Essay: A Writer at Heart
Sunday, May 10, 1998. 8:30 a.m.
When people complement me on my writing style, I usually respond by saying I write like I talk, or like I would if I talked very much. Having kept my journal on paper for a week or so now, I've come to realize that's not really true.
Usually, when I write a journal entry, I'm at a computer typing, and my fingers can come close to keeping up with my train of thought. Keeping a paper journal, and then typing it in, I notice things in my writing I'd never use in day to day speech.
As long as I can remember, writing has come easily to me. I don't know if it's a natural trait, good schooling in the language, or all the books I've devoured in my lifetime. Most likely, it is a combination of the three. I remember reading Black Beauty at age six or seven, and the procession of all things equine that followed.
Later, there were Nancy Drew mysteries, Judy Blume books, and all the Black Stallion books I could find. Magic and fantasy found their way in, now and again, with Edgar Egar's Half Magic, and the book I never got to finish, The Active Enzyme, Lemon-freshened Junior High School Witch, because of the skating accident I had, and I never went back to that summer day care.
Later, my love of Star Trek got me into that series, and I must have read most all the paperbacks, into the #60's or so, not to mention a few of the Next Generation series. The quality of the writing seemed to go downhill, and I got tired of the same old plots and found something new to read. That was about when Delina introduced me to Dragonlance and Anne McCaffrey. I didn't really get into Dragonlance, but Anne McCaffrey led to David Eddings, Raymond Feist, Tad Williams, and a host of others. Reading has always been an escape for me, and since escapes requiring strenuous activity were out of my league, I read a lot.
It was about seventh grade when I started trying to write for myself, making up stories where my friends and I had real, live horses, and later, one where we had our own band, as music has always been another great love of mine. My first stories were very amateurish, but even then, some of my writing style showed through.
I remember letting my mom read one little short-short (less than three pages) I wrote on a whim. I think she must have asked to see something I'd written. I had something longer I was working on, but I was hesitant to show that to her, so I gave her the littlest piece I'd done. She read it, asked where the rest was (it was complete), and laughed when I told her that was it. That incident, along with her comment about it being a waste of money when I was going to ask my teacher if she'd laminate a drawing I was rather proud of (I'd had one on display in our art classroom, and someone came in and tore it to pieces), had a lot to do with my pulling away from her, and losing my trust in her; but that's another story.
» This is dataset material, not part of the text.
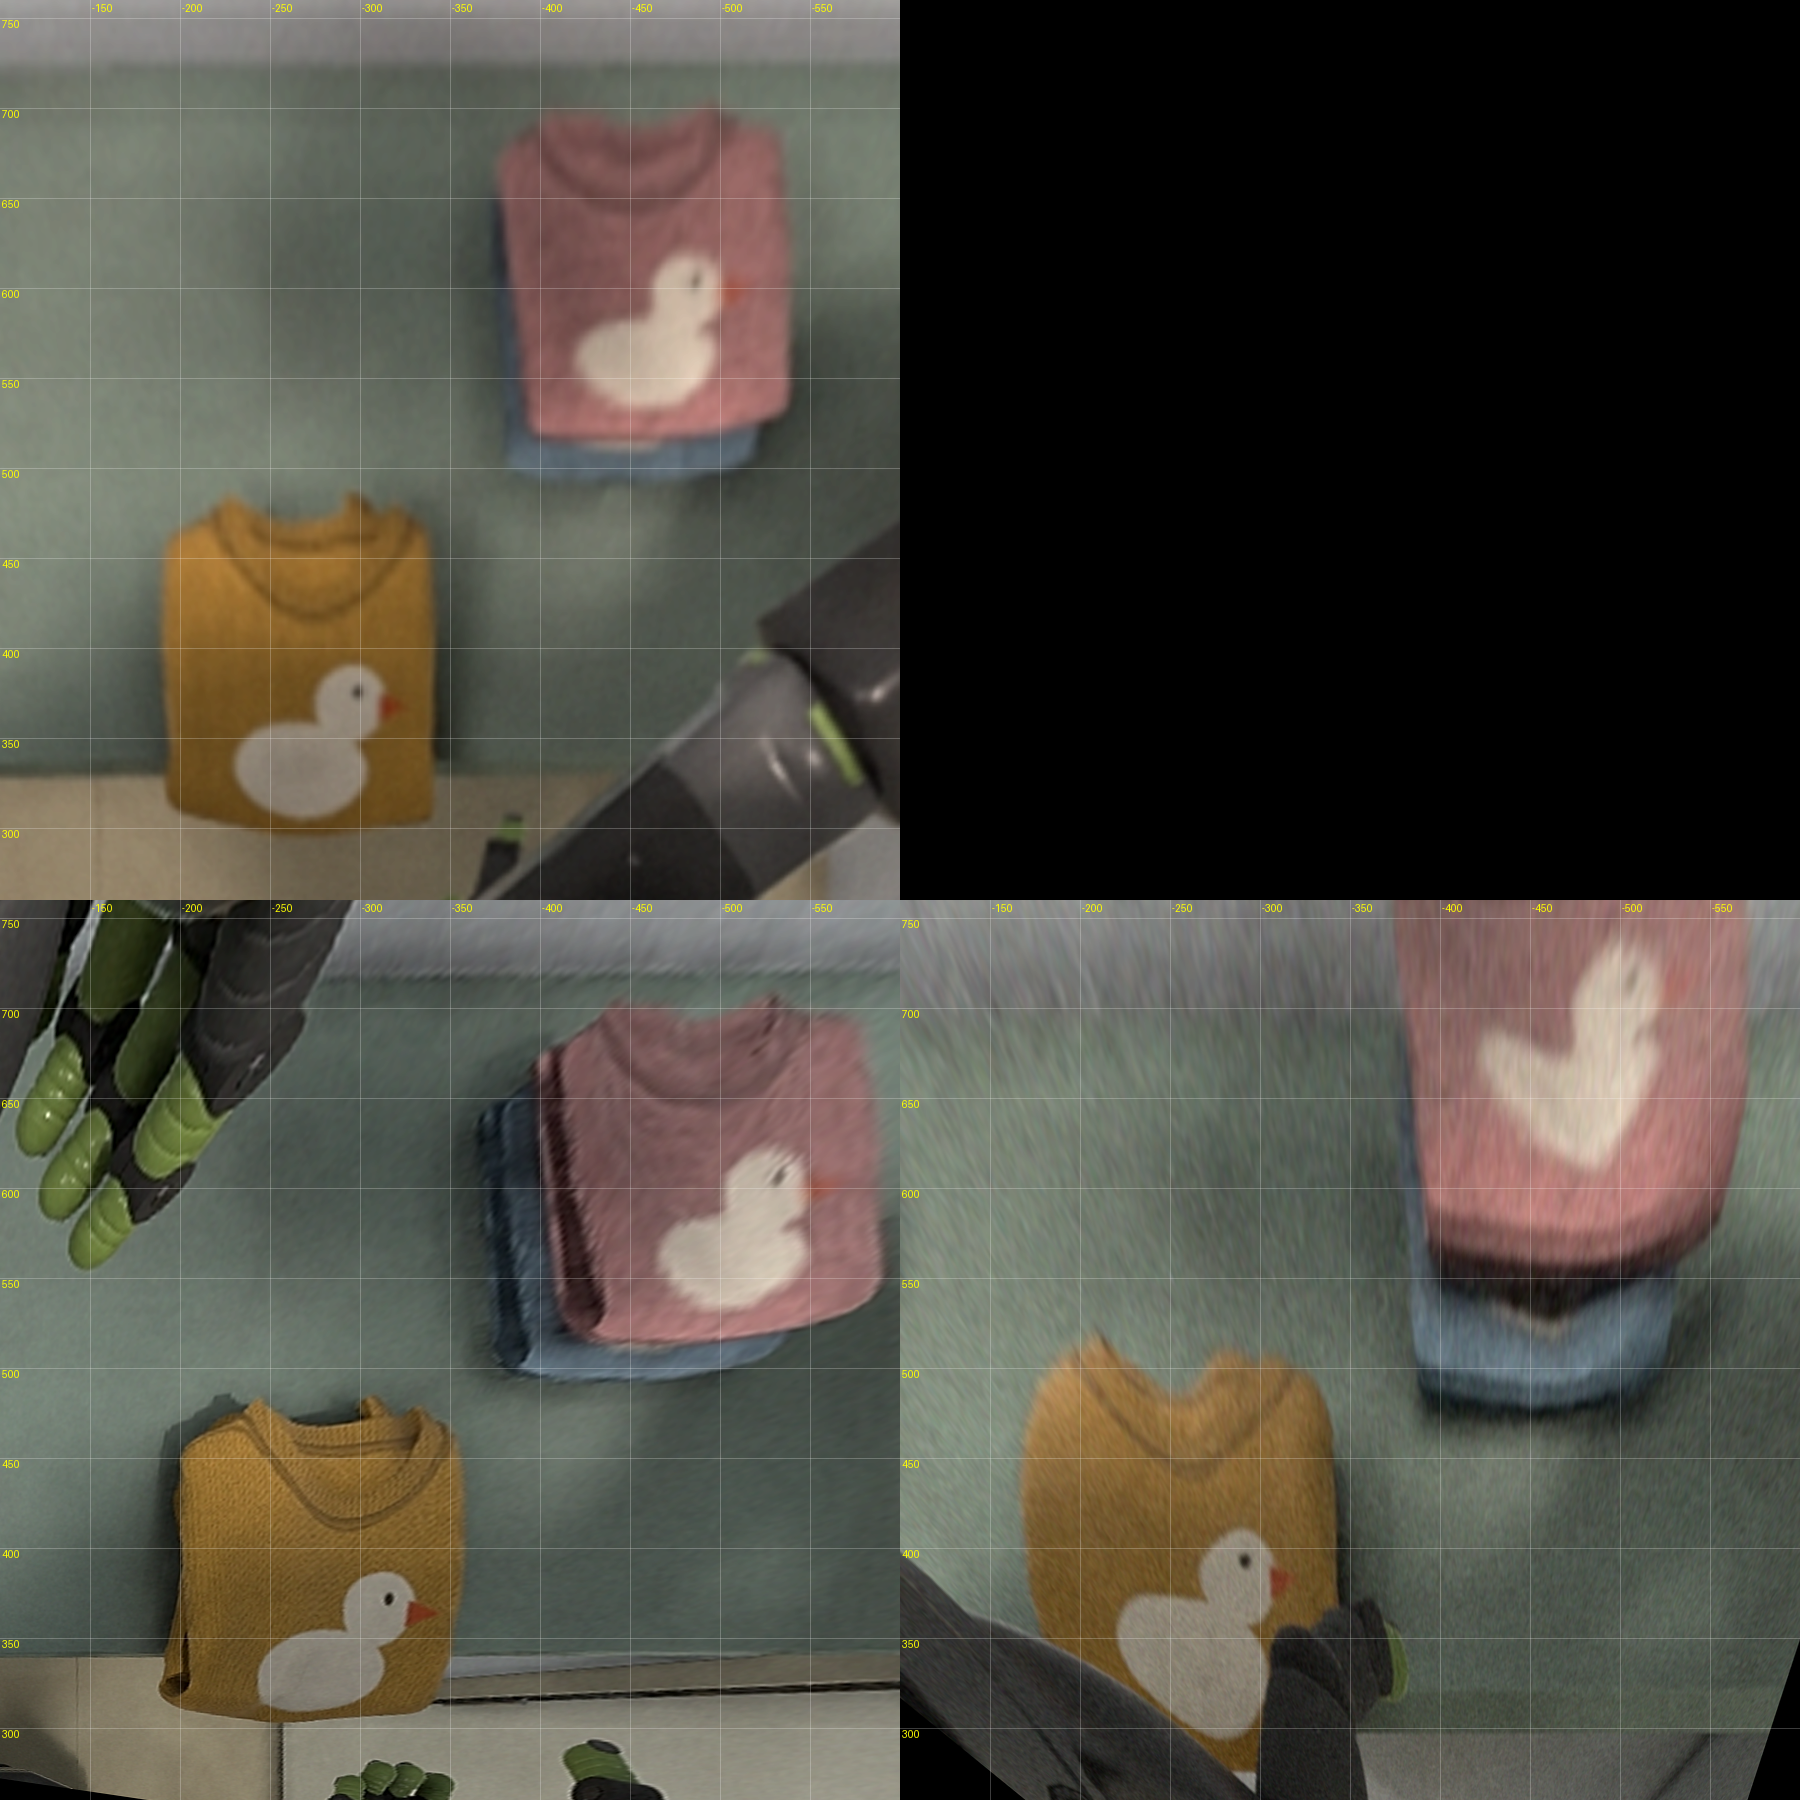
I remember hating to diagram sentences in school, and learning how this kind of word belonged next to that kind of word. I knew all those things about verb tenses and possessive pronouns innately. I may not have had the terms for them, but I knew how a sentence should look and sound, and how to fix one that was wrong. That part of English class always annoyed me, but when it came to the writing itself, I always did well. I think I probably got better grades on my Government essays than I really deserved for the material I knew, because I could make it sound like I really knew what I was talking about, even when I was just pulling half-remembered bits of information out of the air. My writing and storytelling abilities really paid off in that class.
Writing is something I know I'm fairly good at. Whether it is a learned talent or a God-given one, it seems to be one I am well suited to use. Even if I find a career doing something entirely different, I think I'll always be a writer at heart.